We all know that high-impact sports can lead to head injuries with significant consequences, including hearing loss. But not many of us are aware of the dangers of other sports considered safe and kid-friendly. One of these is cycling and oddly one of the reasons it isn't as safe as it could be is because of the nature of its protective headwear.
Helmets are more likely to cause the head to twist on impact, which can cause a concussion. Concussions can lead to decreased brain function and hearing loss. That's not to suggest at all that cyclists shouldn't wear helmets. On the contrary, we should all be advocating for better head protection from the industry.
"We should continue supporting more research into the design of better helmets in terms of more protection against concussion and other brain injuries," Dr. Charles Tator, a brain injury expert at Toronto Western Hospital, told the Globe & Mail in an article about helmets and head injuries.

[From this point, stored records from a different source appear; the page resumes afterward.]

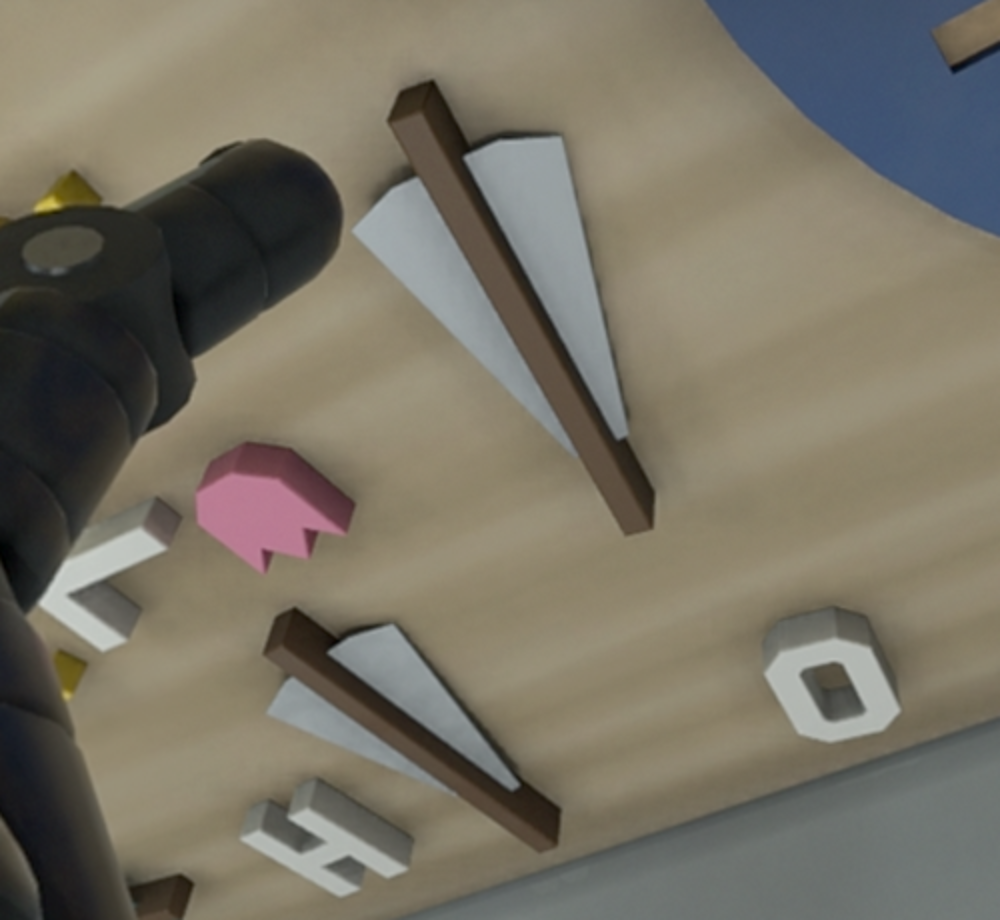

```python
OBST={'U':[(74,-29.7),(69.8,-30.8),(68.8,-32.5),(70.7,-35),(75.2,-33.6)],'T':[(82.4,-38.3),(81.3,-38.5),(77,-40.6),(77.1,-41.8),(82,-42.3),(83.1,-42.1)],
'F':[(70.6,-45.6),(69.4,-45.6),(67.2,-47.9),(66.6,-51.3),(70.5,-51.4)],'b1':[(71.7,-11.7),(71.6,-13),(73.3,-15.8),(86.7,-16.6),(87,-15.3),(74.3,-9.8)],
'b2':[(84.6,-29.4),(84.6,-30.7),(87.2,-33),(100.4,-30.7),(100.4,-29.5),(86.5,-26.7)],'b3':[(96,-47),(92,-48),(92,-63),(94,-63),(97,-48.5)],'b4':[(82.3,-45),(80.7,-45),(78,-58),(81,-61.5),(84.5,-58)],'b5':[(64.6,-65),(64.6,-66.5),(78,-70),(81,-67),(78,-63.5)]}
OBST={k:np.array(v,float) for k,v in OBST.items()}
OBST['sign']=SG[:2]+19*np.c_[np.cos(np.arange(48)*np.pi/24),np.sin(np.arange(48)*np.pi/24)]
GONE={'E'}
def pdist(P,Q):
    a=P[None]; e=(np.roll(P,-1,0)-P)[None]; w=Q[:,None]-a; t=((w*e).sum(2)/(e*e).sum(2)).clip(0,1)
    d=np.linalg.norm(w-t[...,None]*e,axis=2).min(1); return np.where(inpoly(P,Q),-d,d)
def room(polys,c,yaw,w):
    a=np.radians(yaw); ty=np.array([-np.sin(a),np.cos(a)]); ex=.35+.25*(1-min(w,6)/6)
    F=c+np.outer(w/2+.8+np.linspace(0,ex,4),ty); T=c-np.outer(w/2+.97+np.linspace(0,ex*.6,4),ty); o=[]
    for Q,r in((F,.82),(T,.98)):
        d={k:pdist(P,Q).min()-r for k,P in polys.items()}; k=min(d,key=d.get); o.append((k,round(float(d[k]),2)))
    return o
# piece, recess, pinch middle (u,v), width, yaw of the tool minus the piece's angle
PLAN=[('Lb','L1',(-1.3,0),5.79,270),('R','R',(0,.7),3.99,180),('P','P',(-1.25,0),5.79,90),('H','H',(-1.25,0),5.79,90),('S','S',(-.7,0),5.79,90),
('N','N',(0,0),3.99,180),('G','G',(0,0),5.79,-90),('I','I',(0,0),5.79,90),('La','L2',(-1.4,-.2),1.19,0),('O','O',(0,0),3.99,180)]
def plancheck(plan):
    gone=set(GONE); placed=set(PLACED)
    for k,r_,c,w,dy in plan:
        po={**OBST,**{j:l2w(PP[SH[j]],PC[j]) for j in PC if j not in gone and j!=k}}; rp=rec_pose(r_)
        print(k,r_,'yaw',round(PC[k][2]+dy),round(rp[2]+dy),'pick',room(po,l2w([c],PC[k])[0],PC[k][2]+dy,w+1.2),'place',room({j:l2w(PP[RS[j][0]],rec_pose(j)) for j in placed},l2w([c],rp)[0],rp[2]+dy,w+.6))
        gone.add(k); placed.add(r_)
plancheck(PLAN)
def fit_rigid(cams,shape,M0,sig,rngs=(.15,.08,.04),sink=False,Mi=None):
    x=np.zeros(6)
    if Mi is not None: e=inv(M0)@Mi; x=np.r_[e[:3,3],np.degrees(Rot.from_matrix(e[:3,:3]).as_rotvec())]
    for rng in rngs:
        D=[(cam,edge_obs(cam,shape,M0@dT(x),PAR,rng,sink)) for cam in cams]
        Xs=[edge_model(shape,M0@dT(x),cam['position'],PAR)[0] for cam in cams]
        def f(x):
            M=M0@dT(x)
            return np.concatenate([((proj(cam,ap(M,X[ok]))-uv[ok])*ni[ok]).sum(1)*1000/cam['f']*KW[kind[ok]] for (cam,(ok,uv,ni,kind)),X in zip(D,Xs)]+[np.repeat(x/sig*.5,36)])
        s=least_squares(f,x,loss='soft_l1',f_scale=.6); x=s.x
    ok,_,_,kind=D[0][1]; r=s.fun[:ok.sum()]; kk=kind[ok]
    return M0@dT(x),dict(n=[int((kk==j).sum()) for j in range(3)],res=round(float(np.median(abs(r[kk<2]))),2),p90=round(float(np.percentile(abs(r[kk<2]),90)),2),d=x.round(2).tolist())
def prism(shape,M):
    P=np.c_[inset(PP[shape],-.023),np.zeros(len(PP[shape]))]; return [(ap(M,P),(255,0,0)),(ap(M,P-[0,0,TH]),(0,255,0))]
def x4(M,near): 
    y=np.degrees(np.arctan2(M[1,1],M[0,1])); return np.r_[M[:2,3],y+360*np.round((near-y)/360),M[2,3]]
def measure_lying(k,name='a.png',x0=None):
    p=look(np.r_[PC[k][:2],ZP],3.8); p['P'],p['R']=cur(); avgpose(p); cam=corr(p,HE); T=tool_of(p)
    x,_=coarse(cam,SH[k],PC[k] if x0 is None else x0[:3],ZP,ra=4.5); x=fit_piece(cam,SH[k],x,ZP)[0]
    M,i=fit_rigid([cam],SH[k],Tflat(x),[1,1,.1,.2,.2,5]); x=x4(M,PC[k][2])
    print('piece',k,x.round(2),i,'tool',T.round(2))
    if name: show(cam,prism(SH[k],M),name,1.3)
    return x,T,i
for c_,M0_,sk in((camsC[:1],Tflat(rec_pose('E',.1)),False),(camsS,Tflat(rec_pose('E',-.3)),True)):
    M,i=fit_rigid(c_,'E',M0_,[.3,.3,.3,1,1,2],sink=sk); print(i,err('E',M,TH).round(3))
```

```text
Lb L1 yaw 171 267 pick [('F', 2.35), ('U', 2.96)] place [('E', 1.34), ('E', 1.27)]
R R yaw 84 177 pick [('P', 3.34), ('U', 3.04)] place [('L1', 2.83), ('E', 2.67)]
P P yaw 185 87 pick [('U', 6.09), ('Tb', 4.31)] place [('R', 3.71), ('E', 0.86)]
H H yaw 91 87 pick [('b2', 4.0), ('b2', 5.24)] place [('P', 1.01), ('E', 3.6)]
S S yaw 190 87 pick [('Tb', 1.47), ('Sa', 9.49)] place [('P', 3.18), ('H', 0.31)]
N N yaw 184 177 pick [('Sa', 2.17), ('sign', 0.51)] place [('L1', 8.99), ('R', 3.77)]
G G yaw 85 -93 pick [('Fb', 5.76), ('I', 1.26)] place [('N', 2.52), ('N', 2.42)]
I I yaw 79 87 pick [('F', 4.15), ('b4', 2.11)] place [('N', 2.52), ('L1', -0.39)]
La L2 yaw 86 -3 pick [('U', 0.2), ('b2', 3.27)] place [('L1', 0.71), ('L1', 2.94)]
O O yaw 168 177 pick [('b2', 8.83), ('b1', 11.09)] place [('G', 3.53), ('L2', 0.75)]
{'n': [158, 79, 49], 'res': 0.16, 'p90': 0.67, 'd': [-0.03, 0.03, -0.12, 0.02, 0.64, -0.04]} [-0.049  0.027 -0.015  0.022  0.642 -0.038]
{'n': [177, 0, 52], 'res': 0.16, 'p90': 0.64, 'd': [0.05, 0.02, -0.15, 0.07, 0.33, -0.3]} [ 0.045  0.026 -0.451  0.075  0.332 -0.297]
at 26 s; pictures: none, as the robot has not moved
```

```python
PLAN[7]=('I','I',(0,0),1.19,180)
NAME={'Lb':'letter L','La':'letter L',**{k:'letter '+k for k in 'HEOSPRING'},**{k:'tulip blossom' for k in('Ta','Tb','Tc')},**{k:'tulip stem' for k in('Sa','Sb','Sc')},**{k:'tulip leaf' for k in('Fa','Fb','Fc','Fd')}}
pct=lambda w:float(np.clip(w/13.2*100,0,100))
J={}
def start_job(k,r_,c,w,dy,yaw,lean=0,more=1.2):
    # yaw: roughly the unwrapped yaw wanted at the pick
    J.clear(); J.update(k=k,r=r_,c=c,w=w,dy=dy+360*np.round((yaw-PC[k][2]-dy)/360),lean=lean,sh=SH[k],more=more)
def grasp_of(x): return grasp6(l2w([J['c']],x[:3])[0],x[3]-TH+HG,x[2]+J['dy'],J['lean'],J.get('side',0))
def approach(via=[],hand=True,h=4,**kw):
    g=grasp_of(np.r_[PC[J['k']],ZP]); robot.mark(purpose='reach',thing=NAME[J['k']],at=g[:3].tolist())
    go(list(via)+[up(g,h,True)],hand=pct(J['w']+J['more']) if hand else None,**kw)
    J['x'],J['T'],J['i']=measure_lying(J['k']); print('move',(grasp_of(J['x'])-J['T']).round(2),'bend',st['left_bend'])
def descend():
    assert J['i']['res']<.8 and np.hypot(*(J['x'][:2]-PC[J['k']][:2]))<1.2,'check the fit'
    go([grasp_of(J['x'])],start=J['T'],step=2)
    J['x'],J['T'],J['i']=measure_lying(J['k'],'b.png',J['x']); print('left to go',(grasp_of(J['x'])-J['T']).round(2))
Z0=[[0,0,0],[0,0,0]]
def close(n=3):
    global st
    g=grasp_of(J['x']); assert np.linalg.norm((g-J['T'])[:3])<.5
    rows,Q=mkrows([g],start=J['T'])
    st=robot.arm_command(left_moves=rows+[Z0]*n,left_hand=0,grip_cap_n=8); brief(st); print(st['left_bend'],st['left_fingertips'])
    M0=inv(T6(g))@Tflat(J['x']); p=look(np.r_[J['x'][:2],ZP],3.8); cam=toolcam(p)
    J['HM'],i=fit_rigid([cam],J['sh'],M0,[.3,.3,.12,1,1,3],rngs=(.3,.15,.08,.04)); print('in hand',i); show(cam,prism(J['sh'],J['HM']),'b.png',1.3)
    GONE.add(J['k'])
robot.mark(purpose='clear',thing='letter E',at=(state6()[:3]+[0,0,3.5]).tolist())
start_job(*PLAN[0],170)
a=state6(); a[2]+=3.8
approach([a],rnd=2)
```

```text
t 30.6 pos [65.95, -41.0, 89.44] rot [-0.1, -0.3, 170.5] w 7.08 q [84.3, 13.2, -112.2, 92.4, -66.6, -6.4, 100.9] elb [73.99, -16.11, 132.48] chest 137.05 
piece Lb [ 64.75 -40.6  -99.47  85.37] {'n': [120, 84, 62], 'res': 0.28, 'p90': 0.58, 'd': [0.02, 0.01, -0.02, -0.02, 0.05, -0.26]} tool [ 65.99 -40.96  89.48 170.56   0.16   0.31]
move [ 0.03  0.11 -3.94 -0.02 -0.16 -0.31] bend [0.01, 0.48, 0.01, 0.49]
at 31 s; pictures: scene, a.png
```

Tator did say helmets have an impact on hearing. Because they cover the ears, they limit the wearer's ability to hear, which can be a danger.
"It is true that helmets reduce the ability to hear sounds, especially in the range of the human voice. This is a definite shortcoming with helmets such as ski helmets when you might not hear someone overtaking you from behind. However, skiers should be aware of this shortcoming, and it does not count very much in terms of the helmet's value in preventing death," says Tator, who advocates for helmet use and is hopeful for improved headwear protection.
Along with hearing loss, concussions also can cause dizziness, vertigo and depression. Better helmets would minimize the risks of all head injuries.